Universo da obra
Universo da obra
Pendant que Candide, le baron, Pangloss, Martin, et Cacambo, contaient
leurs aventures, qu’ils raisonnaient sur les événements contingents ou
non contingents de cet univers, qu’ils disputaient sur les effets et
les causes, sur le mal moral et sur le mal physique, sur la liberté et
la nécessité, sur les consolations que l’on peut éprouver lorsqu’on est
aux galères en Turquie, ils abordèrent sur le rivage de la Propontide,
à la maison du prince de Transylvanie. Les premiers objets qui se
présentèrent furent Cunégonde et la vieille, qui étendaient des
serviettes sur des ficelles pour les faire sécher.

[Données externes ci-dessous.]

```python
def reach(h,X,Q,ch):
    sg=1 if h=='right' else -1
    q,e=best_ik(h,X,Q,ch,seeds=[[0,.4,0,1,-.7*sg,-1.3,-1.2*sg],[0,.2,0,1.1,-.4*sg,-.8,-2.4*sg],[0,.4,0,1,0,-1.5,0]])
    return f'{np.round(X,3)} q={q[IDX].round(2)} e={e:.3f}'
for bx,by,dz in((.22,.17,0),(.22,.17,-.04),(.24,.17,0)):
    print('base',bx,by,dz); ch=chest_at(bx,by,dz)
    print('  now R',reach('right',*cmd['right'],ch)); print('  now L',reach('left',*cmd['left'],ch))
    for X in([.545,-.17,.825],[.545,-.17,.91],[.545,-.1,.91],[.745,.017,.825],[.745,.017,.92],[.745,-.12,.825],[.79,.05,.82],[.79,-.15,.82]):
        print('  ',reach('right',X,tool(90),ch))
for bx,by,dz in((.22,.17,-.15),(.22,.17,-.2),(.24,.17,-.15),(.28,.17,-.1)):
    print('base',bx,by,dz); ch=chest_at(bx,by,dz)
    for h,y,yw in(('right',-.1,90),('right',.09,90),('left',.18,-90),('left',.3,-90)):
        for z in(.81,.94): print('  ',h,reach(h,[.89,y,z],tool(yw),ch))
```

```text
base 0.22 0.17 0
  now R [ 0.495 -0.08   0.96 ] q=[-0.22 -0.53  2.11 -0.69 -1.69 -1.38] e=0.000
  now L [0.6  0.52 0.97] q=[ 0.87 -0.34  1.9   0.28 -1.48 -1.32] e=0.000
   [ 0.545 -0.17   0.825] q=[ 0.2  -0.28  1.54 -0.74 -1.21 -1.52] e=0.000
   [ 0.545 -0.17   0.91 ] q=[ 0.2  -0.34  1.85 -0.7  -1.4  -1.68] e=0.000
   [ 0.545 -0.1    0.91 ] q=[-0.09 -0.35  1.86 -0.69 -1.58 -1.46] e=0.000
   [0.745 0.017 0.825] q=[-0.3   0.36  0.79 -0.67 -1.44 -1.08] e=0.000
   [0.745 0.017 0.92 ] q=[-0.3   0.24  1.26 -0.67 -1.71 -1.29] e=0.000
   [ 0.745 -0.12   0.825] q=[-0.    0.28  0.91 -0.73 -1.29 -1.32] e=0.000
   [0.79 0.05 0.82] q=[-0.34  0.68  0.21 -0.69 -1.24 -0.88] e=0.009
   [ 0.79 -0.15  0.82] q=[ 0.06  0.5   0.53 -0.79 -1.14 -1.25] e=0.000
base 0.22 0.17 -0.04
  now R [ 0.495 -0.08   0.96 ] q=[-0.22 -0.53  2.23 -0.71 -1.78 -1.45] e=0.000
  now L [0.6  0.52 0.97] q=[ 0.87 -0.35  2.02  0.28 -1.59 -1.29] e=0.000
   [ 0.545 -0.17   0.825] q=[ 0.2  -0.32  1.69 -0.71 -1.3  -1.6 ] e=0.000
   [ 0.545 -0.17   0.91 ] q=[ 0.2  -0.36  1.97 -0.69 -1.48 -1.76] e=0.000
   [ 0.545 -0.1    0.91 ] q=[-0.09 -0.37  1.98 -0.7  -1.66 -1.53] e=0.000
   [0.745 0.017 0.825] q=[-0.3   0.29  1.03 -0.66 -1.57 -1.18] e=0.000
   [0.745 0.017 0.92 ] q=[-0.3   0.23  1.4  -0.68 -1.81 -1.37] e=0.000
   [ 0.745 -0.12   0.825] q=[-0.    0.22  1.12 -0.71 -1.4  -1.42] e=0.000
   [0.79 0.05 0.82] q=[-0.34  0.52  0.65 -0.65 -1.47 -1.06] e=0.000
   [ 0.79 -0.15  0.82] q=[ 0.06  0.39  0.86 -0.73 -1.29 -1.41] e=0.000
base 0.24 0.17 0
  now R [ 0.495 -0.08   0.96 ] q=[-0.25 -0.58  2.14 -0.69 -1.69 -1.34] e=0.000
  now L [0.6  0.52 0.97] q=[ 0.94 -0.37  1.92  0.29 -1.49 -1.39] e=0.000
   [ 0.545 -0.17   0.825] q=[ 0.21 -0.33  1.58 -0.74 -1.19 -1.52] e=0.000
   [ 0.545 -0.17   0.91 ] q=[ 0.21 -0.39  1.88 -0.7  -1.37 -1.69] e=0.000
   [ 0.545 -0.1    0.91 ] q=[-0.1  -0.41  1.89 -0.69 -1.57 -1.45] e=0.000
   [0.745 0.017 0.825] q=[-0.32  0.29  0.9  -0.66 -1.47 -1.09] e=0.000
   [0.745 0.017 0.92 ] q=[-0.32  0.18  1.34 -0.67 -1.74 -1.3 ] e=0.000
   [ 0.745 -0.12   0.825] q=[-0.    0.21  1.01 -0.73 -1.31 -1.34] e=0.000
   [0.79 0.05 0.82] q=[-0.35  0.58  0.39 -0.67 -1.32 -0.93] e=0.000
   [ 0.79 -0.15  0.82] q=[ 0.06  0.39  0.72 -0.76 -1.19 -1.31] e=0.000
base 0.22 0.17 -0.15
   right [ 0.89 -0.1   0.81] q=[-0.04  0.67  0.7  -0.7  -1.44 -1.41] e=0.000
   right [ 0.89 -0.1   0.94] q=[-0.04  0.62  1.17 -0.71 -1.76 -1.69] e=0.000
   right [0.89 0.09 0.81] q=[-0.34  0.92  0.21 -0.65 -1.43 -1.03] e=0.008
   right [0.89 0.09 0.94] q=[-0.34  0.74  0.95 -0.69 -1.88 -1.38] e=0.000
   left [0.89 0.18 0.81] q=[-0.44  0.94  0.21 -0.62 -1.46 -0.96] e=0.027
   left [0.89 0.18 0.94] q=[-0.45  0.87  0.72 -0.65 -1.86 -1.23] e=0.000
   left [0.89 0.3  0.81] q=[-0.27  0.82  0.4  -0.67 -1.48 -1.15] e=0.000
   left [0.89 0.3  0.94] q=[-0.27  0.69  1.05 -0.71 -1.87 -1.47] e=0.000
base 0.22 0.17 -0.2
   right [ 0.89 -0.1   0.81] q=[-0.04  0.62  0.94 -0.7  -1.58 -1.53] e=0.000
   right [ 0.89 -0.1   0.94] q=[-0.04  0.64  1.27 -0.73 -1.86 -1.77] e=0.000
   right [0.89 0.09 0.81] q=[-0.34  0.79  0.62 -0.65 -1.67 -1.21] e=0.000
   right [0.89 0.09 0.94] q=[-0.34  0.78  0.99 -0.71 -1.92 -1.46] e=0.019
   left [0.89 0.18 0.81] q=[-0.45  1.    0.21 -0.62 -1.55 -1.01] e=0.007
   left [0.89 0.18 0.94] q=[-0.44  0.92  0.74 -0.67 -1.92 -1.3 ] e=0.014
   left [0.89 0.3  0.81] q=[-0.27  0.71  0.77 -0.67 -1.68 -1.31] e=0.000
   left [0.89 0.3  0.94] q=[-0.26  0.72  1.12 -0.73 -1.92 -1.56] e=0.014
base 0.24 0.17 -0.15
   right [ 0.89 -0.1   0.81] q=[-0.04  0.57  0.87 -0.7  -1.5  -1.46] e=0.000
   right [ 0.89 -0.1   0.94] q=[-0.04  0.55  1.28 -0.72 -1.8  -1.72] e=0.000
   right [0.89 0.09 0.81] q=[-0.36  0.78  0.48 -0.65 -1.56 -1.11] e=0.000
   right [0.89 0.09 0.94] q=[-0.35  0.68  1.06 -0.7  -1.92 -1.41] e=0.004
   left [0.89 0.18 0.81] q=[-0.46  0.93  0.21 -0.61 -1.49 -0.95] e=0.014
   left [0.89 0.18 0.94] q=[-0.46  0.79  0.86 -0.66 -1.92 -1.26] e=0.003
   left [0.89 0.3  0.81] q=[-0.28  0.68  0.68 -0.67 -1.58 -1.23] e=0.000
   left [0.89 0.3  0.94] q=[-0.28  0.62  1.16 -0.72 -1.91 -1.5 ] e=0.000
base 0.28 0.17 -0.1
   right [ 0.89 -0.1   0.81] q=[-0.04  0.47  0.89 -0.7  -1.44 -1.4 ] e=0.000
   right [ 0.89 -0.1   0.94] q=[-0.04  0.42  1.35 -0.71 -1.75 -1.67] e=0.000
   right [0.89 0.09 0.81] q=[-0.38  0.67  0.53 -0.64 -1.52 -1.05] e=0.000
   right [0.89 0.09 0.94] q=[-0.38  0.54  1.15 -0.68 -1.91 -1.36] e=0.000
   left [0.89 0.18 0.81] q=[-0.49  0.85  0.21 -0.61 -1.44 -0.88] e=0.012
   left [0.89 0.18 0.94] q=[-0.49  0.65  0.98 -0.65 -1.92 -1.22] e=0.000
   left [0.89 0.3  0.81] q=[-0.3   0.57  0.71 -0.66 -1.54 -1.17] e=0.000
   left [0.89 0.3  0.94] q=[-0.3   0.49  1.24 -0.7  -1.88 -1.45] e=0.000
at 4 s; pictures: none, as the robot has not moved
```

Le baron pâlit à cette vue. Le tendre amant Candide en voyant sa belle
Cunégonde rembrunie, les yeux éraillés, la gorge sèche, les joues
ridées, les bras rouges et écaillés, recula trois pas, saisi d’horreur,
et avança ensuite par bon procédé. Elle embrassa Candide et son frère:
on embrassa la vieille: Candide les racheta toutes deux.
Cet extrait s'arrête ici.